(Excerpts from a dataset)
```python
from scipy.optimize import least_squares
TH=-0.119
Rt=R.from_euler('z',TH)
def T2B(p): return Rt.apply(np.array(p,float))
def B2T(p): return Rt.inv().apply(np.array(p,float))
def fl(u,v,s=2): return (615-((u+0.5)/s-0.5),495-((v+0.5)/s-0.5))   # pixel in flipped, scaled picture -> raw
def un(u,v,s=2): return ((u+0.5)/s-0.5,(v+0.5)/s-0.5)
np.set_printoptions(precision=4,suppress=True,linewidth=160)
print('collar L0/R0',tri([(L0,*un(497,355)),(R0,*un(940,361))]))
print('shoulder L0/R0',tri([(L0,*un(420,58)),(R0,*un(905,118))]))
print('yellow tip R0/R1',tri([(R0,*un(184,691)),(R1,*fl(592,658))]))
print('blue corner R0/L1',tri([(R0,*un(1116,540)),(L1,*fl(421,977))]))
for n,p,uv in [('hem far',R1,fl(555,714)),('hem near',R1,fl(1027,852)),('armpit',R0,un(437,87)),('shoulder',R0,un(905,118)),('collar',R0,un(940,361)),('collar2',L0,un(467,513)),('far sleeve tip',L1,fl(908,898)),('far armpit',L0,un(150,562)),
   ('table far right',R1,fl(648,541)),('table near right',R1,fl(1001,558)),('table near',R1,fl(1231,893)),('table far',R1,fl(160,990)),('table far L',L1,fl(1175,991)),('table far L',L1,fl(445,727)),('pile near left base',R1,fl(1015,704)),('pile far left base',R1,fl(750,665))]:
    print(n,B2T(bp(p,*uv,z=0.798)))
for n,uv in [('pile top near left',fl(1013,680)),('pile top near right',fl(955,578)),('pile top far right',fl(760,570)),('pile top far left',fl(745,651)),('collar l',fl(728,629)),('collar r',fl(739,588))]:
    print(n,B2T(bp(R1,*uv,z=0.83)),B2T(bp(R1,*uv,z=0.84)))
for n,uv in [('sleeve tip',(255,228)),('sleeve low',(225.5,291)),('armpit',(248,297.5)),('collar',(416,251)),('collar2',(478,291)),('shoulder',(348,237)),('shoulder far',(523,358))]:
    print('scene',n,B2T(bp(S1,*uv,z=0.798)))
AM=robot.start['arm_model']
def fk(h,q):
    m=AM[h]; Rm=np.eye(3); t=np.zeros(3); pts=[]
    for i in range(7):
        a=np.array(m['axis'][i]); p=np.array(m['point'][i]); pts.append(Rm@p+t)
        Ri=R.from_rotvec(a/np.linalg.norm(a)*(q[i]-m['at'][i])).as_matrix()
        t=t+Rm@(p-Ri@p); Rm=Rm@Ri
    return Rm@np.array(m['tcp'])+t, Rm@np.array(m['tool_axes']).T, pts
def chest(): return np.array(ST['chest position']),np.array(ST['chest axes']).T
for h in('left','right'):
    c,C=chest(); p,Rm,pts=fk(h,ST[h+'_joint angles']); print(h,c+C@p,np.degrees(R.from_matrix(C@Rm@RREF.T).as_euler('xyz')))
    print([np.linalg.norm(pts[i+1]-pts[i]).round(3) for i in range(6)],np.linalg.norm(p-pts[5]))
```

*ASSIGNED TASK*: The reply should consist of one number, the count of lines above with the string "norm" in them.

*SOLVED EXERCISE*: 2